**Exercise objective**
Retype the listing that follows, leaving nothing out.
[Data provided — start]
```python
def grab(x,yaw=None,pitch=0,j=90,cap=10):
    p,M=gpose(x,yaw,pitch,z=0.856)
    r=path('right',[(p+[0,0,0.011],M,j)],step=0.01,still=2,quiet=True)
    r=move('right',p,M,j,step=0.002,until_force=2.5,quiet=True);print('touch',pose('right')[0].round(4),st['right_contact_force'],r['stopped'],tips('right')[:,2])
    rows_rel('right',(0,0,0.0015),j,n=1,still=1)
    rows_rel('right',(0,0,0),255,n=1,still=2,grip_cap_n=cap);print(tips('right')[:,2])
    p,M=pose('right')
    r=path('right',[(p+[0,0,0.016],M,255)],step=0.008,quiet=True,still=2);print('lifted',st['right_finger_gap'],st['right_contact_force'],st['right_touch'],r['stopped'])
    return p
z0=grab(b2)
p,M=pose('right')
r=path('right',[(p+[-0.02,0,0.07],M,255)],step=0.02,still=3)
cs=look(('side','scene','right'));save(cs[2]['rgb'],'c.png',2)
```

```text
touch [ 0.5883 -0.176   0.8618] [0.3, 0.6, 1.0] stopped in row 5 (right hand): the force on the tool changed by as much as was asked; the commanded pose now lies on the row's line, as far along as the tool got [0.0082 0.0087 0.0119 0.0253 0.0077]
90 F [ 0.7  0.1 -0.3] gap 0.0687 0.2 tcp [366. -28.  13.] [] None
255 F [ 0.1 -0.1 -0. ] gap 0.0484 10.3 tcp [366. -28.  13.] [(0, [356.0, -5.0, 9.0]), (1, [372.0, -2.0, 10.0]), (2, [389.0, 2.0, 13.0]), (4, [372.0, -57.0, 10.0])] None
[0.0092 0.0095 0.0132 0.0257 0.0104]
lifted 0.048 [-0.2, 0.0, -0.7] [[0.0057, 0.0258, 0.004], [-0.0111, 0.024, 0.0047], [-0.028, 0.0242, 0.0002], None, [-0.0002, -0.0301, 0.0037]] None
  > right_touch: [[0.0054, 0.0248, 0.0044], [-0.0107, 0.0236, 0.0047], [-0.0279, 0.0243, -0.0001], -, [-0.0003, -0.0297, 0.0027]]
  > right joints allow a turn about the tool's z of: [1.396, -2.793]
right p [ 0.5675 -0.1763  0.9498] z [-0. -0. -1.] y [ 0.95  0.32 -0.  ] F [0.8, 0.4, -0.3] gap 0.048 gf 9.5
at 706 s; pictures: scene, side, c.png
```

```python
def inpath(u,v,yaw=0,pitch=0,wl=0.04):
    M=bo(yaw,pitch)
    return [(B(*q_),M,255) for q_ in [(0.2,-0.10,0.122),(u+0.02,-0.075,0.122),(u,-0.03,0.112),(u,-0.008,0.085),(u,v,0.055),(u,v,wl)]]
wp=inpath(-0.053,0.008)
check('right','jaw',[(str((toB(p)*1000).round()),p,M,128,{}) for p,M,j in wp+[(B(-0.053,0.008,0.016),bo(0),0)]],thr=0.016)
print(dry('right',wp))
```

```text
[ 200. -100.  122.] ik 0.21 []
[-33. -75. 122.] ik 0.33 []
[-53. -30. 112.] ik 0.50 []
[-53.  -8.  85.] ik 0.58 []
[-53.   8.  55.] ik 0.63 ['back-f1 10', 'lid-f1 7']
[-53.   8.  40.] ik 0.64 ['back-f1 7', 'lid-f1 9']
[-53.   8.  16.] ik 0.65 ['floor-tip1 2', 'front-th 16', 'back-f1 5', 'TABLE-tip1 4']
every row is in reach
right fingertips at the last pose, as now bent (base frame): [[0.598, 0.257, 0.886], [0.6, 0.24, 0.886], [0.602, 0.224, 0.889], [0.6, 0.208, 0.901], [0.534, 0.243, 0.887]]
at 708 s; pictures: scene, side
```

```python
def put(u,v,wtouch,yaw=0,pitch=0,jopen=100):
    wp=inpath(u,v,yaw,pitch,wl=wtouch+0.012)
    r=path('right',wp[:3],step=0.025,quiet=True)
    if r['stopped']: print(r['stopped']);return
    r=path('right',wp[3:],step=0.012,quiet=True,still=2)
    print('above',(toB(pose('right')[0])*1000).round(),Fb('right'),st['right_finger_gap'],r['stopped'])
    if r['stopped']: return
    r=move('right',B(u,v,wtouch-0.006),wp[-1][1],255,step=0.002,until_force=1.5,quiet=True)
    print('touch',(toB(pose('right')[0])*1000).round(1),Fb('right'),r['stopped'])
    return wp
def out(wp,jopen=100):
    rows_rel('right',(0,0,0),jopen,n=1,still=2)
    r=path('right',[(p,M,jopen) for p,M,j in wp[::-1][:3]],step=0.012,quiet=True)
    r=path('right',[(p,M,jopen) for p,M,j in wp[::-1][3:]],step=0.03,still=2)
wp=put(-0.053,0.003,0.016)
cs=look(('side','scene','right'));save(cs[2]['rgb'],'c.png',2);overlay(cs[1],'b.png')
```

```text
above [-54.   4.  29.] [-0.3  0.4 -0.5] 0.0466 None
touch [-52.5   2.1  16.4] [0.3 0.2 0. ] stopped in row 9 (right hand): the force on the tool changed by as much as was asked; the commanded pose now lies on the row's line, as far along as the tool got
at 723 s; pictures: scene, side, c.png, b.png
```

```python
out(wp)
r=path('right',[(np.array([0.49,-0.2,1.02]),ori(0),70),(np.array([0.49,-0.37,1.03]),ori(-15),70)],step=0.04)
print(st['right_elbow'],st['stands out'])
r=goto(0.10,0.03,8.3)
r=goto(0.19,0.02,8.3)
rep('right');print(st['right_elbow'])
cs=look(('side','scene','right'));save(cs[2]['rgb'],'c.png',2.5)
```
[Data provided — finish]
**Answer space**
```python
def grab(x,yaw=None,pitch=0,j=90,cap=10):
    p,M=gpose(x,yaw,pitch,z=0.856)
    r=path('right',[(p+[0,0,0.011],M,j)],step=0.01,still=2,quiet=True)
    r=move('right',p,M,j,step=0.002,until_force=2.5,quiet=True);print('touch',pose('right')[0].round(4),st['right_contact_force'],r['stopped'],tips('right')[:,2])
    rows_rel('right',(0,0,0.0015),j,n=1,still=1)
    rows_rel('right',(0,0,0),255,n=1,still=2,grip_cap_n=cap);print(tips('right')[:,2])
    p,M=pose('right')
    r=path('right',[(p+[0,0,0.016],M,255)],step=0.008,quiet=True,still=2);print('lifted',st['right_finger_gap'],st['right_contact_force'],st['right_touch'],r['stopped'])
    return p
z0=grab(b2)
p,M=pose('right')
r=path('right',[(p+[-0.02,0,0.07],M,255)],step=0.02,still=3)
cs=look(('side','scene','right'));save(cs[2]['rgb'],'c.png',2)
```

```text
touch [ 0.5883 -0.176   0.8618] [0.3, 0.6, 1.0] stopped in row 5 (right hand): the force on the tool changed by as much as was asked; the commanded pose now lies on the row's line, as far along as the tool got [0.0082 0.0087 0.0119 0.0253 0.0077]
90 F [ 0.7  0.1 -0.3] gap 0.0687 0.2 tcp [366. -28.  13.] [] None
255 F [ 0.1 -0.1 -0. ] gap 0.0484 10.3 tcp [366. -28.  13.] [(0, [356.0, -5.0, 9.0]), (1, [372.0, -2.0, 10.0]), (2, [389.0, 2.0, 13.0]), (4, [372.0, -57.0, 10.0])] None
[0.0092 0.0095 0.0132 0.0257 0.0104]
lifted 0.048 [-0.2, 0.0, -0.7] [[0.0057, 0.0258, 0.004], [-0.0111, 0.024, 0.0047], [-0.028, 0.0242, 0.0002], None, [-0.0002, -0.0301, 0.0037]] None
  > right_touch: [[0.0054, 0.0248, 0.0044], [-0.0107, 0.0236, 0.0047], [-0.0279, 0.0243, -0.0001], -, [-0.0003, -0.0297, 0.0027]]
  > right joints allow a turn about the tool's z of: [1.396, -2.793]
right p [ 0.5675 -0.1763  0.9498] z [-0. -0. -1.] y [ 0.95  0.32 -0.  ] F [0.8, 0.4, -0.3] gap 0.048 gf 9.5
at 706 s; pictures: scene, side, c.png
```

```python
def inpath(u,v,yaw=0,pitch=0,wl=0.04):
    M=bo(yaw,pitch)
    return [(B(*q_),M,255) for q_ in [(0.2,-0.10,0.122),(u+0.02,-0.075,0.122),(u,-0.03,0.112),(u,-0.008,0.085),(u,v,0.055),(u,v,wl)]]
wp=inpath(-0.053,0.008)
check('right','jaw',[(str((toB(p)*1000).round()),p,M,128,{}) for p,M,j in wp+[(B(-0.053,0.008,0.016),bo(0),0)]],thr=0.016)
print(dry('right',wp))
```

```text
[ 200. -100.  122.] ik 0.21 []
[-33. -75. 122.] ik 0.33 []
[-53. -30. 112.] ik 0.50 []
[-53.  -8.  85.] ik 0.58 []
[-53.   8.  55.] ik 0.63 ['back-f1 10', 'lid-f1 7']
[-53.   8.  40.] ik 0.64 ['back-f1 7', 'lid-f1 9']
[-53.   8.  16.] ik 0.65 ['floor-tip1 2', 'front-th 16', 'back-f1 5', 'TABLE-tip1 4']
every row is in reach
right fingertips at the last pose, as now bent (base frame): [[0.598, 0.257, 0.886], [0.6, 0.24, 0.886], [0.602, 0.224, 0.889], [0.6, 0.208, 0.901], [0.534, 0.243, 0.887]]
at 708 s; pictures: scene, side
```

```python
def put(u,v,wtouch,yaw=0,pitch=0,jopen=100):
    wp=inpath(u,v,yaw,pitch,wl=wtouch+0.012)
    r=path('right',wp[:3],step=0.025,quiet=True)
    if r['stopped']: print(r['stopped']);return
    r=path('right',wp[3:],step=0.012,quiet=True,still=2)
    print('above',(toB(pose('right')[0])*1000).round(),Fb('right'),st['right_finger_gap'],r['stopped'])
    if r['stopped']: return
    r=move('right',B(u,v,wtouch-0.006),wp[-1][1],255,step=0.002,until_force=1.5,quiet=True)
    print('touch',(toB(pose('right')[0])*1000).round(1),Fb('right'),r['stopped'])
    return wp
def out(wp,jopen=100):
    rows_rel('right',(0,0,0),jopen,n=1,still=2)
    r=path('right',[(p,M,jopen) for p,M,j in wp[::-1][:3]],step=0.012,quiet=True)
    r=path('right',[(p,M,jopen) for p,M,j in wp[::-1][3:]],step=0.03,still=2)
wp=put(-0.053,0.003,0.016)
cs=look(('side','scene','right'));save(cs[2]['rgb'],'c.png',2);overlay(cs[1],'b.png')
```

```text
above [-54.   4.  29.] [-0.3  0.4 -0.5] 0.0466 None
touch [-52.5   2.1  16.4] [0.3 0.2 0. ] stopped in row 9 (right hand): the force on the tool changed by as much as was asked; the commanded pose now lies on the row's line, as far along as the tool got
at 723 s; pictures: scene, side, c.png, b.png
```

```python
out(wp)
r=path('right',[(np.array([0.49,-0.2,1.02]),ori(0),70),(np.array([0.49,-0.37,1.03]),ori(-15),70)],step=0.04)
print(st['right_elbow'],st['stands out'])
r=goto(0.10,0.03,8.3)
r=goto(0.19,0.02,8.3)
rep('right');print(st['right_elbow'])
cs=look(('side','scene','right'));save(cs[2]['rgb'],'c.png',2.5)
```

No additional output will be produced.